Yanmei Jiang, professor of Chinese Culture organized the Chinese New Year Celebration.   This celebration, in its second annual year is a way to share Chinese culture with students, professors and other staff along with community members.   There was a sampling of delicious Chinese food, music, dance, entertainment, and red fortune envelopes for the children.

In addition this year, people from around the world were invited to represent their cultural roots.  They shared their talents and cultural traditions. This is where my quilts fit in:  I was the American Quilting Artist.  I displayed some of my quilts and talked with people about my cultural heritage of being Austrian, Bohemian, German, Luxembourger, and Irish through my quilts. I talked with people about quilting techniques too.



 
All of the photographs were reproduced from antique pictures scanned to my computer and transferred to treated paper and ironed on to fabric.  The photos on Stars of My Life are the people made up of my family. Stars of my Life was my first mixed media quilt.

Anna Windschitl at haying time, my mother’s great grandmother

 
Mary Rose (Windschitl) and Robert Eischen, wedding 1957, my parents

 Mary Catherine Windschitl, my Grandmother

 Mary Lee & Amaliya Eischen,  I'm holding my daughter

  Amaliya's first year, my daughter
 
As people watched the entertainment and enjoyed their Chinese food, I had the opportunity to get some pictures of this amazing celebration. 

The Carleton College Chinese Silk and Bamboo Music Ensemble preformed with interesting musical instruments such as the pipa, Chinese flute; the Erhu and gaohu, Chinese violins; guzheng, Chinese table harp; Bawu, clarinet-like instrument; and the dizi and hulus, Chinese Mahinese flutes.


Gao Hong is a masterful pipa musician who graduated with honors from China’s premier music school, the Central Conservatory of Music in Beijing, where she studied with  great pipa master Lin Shicheng.  Hong has performed throughout Europe, Australia, Japan, Hong Kong, China and the United States in solo concerts and with symphony orchestras, jazz musicians and musicians from all around the world.  She is currently teaching Chinese musical instruments at Carleton College in Northfield, Minnesota.


Mongolian Dancer Galloping on the Prairie

The dancers from the Chinese American Association of Minnesota, CAAM, Chinese Dance Theater serve families and delighted audiences.  The Chinese Dance Theater performs before 17,000 live audience members each year.  With its dance school, annual concerts and outreach performances, the Chinese Dance Theater is the largest Chinese dance organization in the Midwest.

 Young dancers performing Cheerful Girls

 Bob Stuber, Sound Guy making all the musicians and performers sound great

I am very grateful to Yanmei Jiang, right, and all who helped make this celebration so wonderful and successful.  With a feeling of inclusion of all cultures, I took a moment to pause and think about all of our interconnectedness.

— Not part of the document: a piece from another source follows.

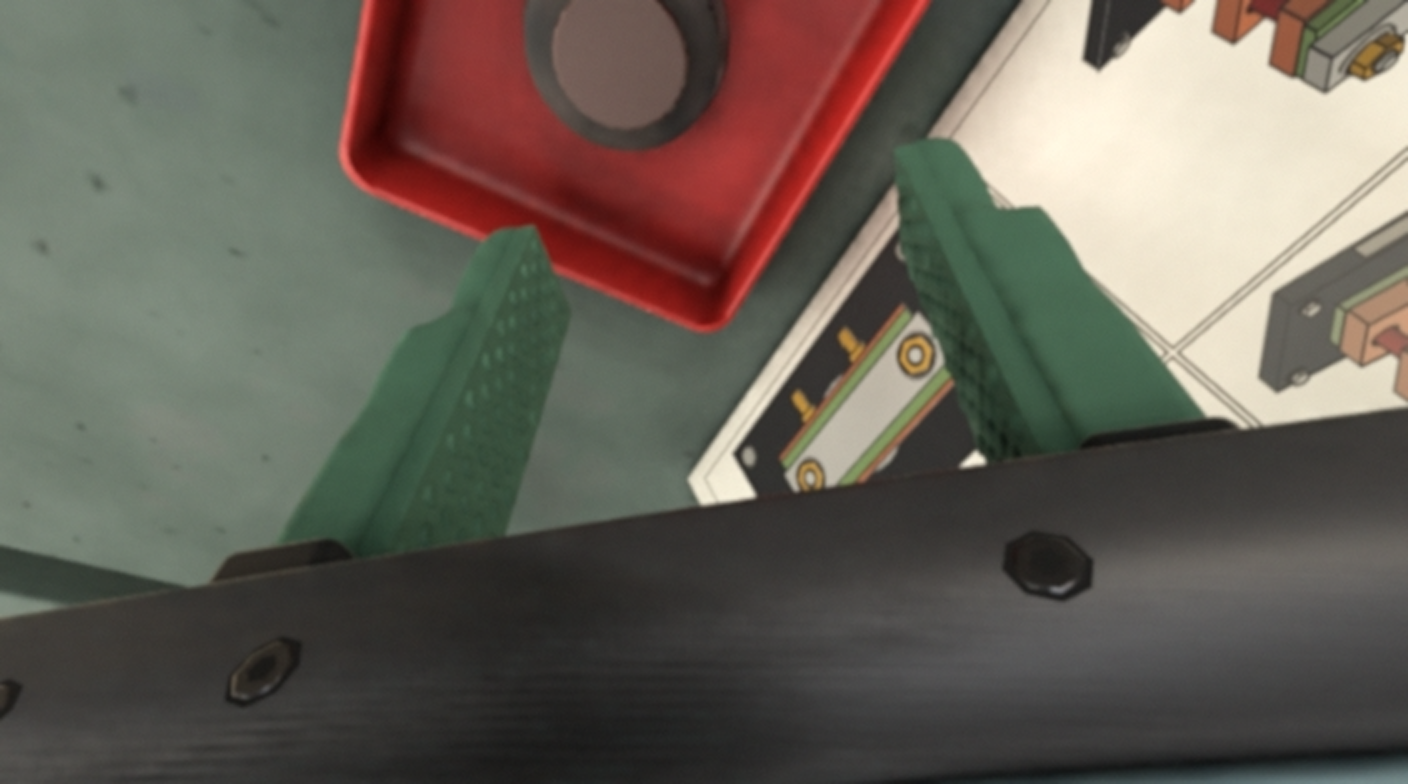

 Mary Lee Eischen: Quilting Artist


Sunday, February 5, 2012

Soul Collage® Understanding My Wise Woman Within


Collage according to the Merriam Webster dictionary is:  

a : an artistic composition made of various materials (as paper, cloth, or wood) glued on a surface. 

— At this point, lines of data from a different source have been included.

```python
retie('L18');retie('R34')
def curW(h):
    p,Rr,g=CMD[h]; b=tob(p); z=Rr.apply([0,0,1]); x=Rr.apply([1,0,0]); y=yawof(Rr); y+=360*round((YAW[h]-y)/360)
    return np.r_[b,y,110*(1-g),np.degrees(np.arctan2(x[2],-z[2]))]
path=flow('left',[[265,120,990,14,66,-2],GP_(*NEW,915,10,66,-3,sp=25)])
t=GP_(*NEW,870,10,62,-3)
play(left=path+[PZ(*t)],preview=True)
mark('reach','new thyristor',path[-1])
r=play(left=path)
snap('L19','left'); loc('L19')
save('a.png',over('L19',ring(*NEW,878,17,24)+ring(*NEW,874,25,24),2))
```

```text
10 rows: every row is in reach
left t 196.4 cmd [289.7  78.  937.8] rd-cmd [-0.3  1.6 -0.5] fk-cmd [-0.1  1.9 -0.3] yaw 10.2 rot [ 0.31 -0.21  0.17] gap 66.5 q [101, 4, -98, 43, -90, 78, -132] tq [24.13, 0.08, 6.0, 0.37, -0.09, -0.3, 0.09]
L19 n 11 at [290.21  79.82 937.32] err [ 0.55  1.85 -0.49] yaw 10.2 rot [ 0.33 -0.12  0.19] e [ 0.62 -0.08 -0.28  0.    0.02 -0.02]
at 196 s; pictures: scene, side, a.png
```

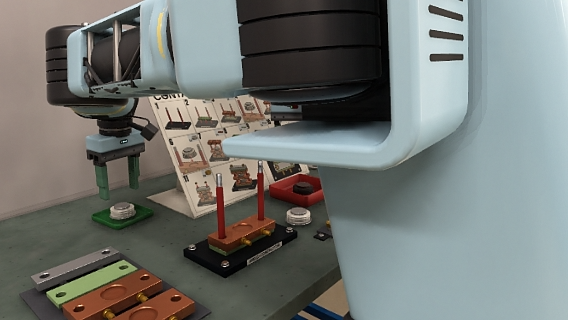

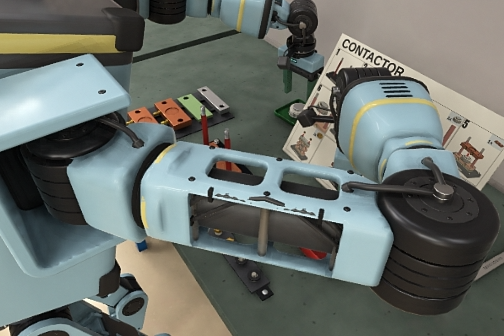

I create collage with my mixed media quilts in which I use cloth, words, paper, beads, buttons, and decorative trims.  In Soul Collage® one works with images in a similar way to create a personal deck of cards that can be used for insights into a person’s wise inner self.  The developer of Soul Collage® is Seena B. Frost.  I learned about this wonderful technique on the retreat that I took on Orcas Island with Vicky B. White last October 2011.  

 
I decided that I wanted to create a card or two on Nurturing Myself: Physically, Emotionally, Mentally, and Spiritually.  I began by gathering images that represented being nurtured in all of these four ways.  I collect magazines, postcards, junk mail, free brochures, cards that I receive and anything that may have images that I don’t mind cutting or ripping for collage.  When I do this work, I don’t worry about what it all means.  I enjoy the process of using colors and images that are beautiful to me and I choose interesting ways to put them together.  Sometimes I listen to music; sometimes I allow silence to wash over me.  This creating is very fun.  This past weekend, I made some cards.  Here are a few of the cards that I created:

Nurturing myself emotionally:




 

Nurturing myself mentally:


Nurturing myself physically:










 Additional information available at Soul Collage® to learn more.



Monday, January 30, 2012

Artist Spotlight: Kim Evenson


 A 2D memory palace, underline, highlight, illustrate, alter texts, juxtapose image with text, find a word, a line, a verse to start the mind on an inner journey.  Wonder at something.  Invite others to wonder with you.
 
Kim Evenson creates mixed media art work from inspiration of poetry.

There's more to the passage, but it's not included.